Saffet Yurtsever
KRAL ÇIPLAKMIŞ!
Musevî lobileriyle ilişki içerisinde 1997’den bu yana büyüyüp gelişen Pensilvanya’daki baş piyon Ağlayan Gülen’in başını çektiği Hizmet(!) camiası ile Millî iradeyi temsil eden Uzun Adam arasında kılıçlar çekildi. Fitne kol geziyor. Teknolojinin de uç düzeyde kullanıldığı bu karmaşa ortamında sap samana karışmış durumdadır. Global güçlerin emelleri uğruna Allah(cc) ile kandırılmış koca bir camia ateş hattında, ön saflara sürülmüş durumdadır. En azından fotoğraf böyle görünüyor.
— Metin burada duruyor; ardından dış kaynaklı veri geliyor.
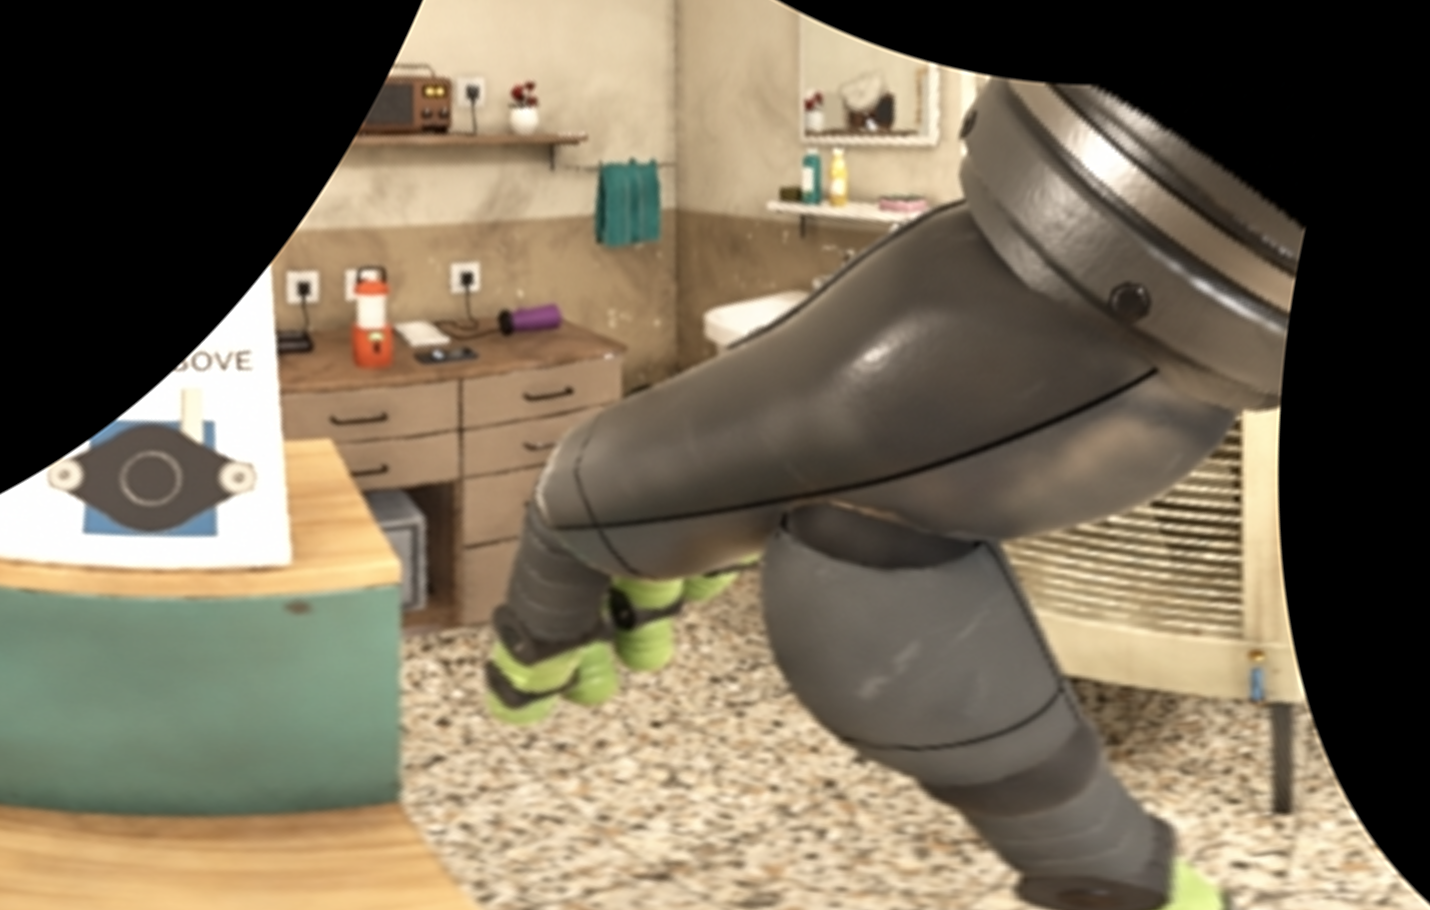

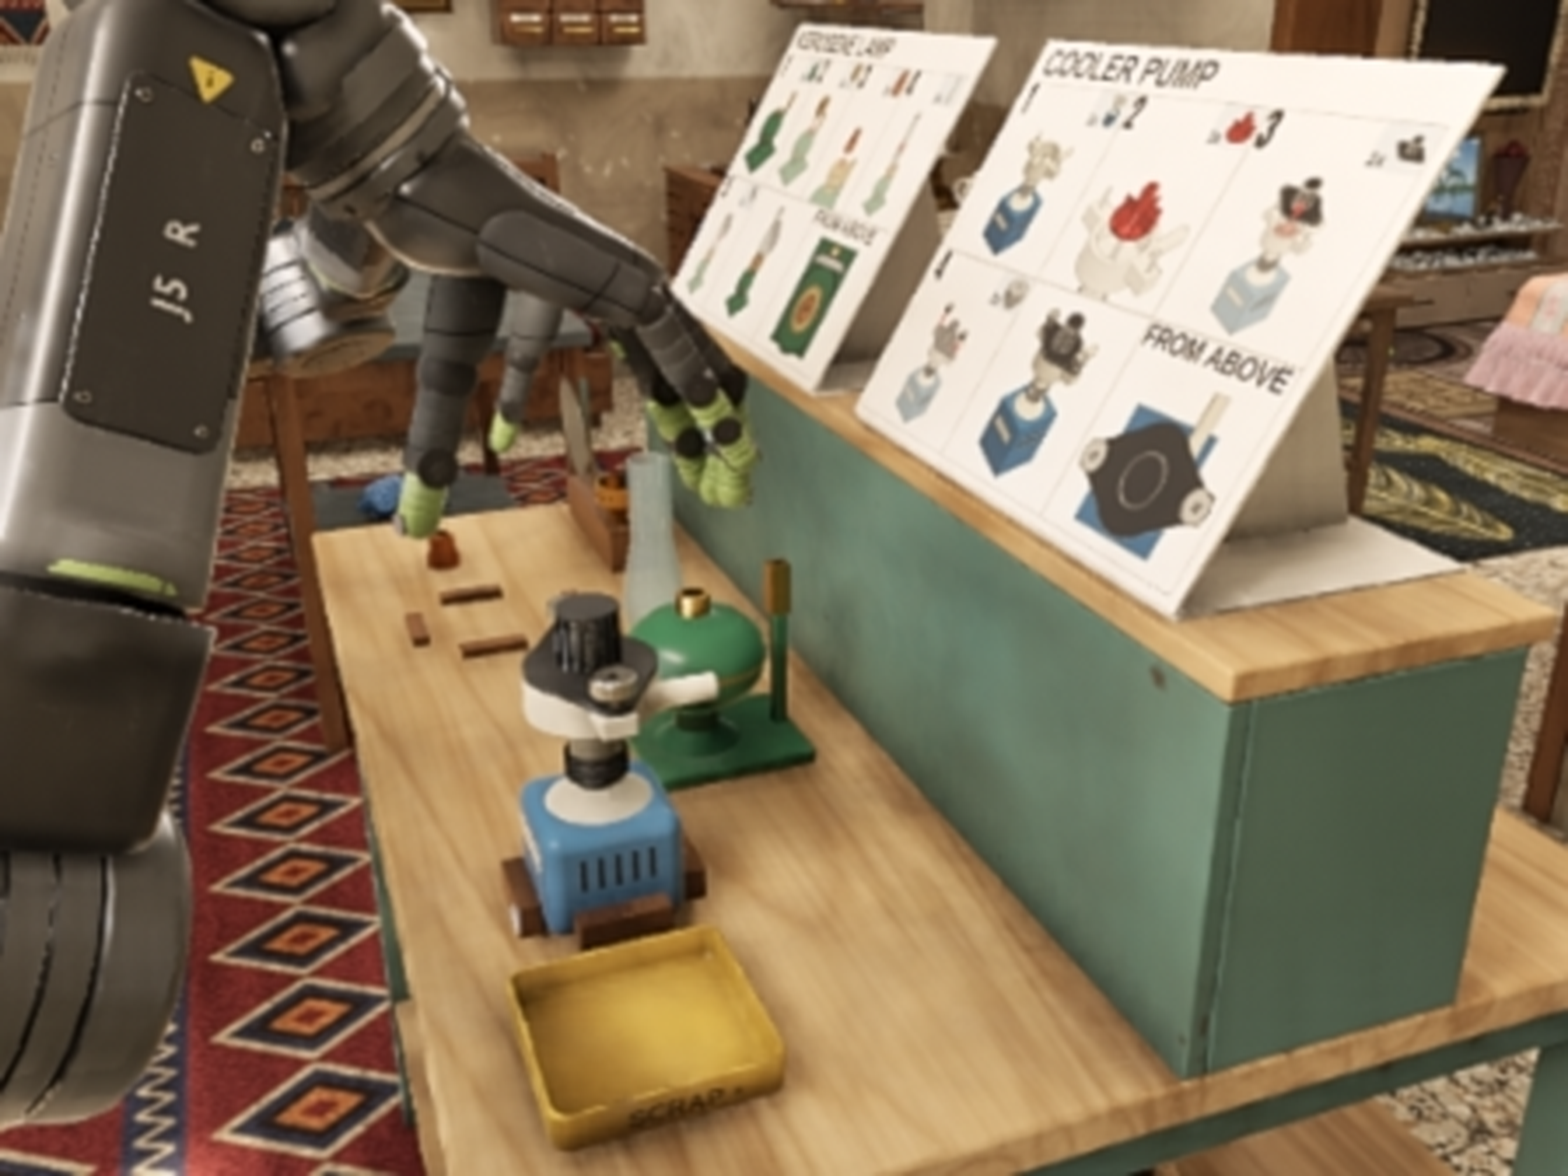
Ateş ortasında kalan ve camia arasında bazı akl-ı selim insanların “birbirimizin yüzüne bakamayacağız” itirafında ve uyarısında bulunarak sükûnete, itidala, sabır ve hakkaniyete davet etmeleri de bu yangının hararetini düşüremedi. Nedamet rüzgarına yelken açanlar hainlikle suçlanarak “Denize düşen yılana sarılır” tecrübesinden medet umanlar, kendi yangınlarına su taşımak yerine Global patronlarının talimat ve emirleri doğrultusunda muhalefet partilerinin değirmenlerine su taşıma telaşına düştüler.
Abiler ve ablalar yedi-yirmi dört işbaşı yaptı ve kapı kapı, mahalle mahalle, köşe bucak mesaideler. Medyaları, dinleme servisleri, montaj stüdyoları, yurtları, dershaneleri, okuma salonları topyekun Uzun Adam’a beddualarla muhalefet partilerine canhıraş materyal ve destek sağlama gayretindeler. Oysa unutulmamalıdır ki; “Her suçlu, kendi aleyhine suç işler.” Hadis-i Şerifi’nden yola çıkarak bütün bir camianın suçlanması da hakkaniyetle bağdaşmaz.
Ülkeyi bir gemiye benzetirsek; Peygamber Efendimiz(sav)’in verdiği bir örneği zikretmek gerekir.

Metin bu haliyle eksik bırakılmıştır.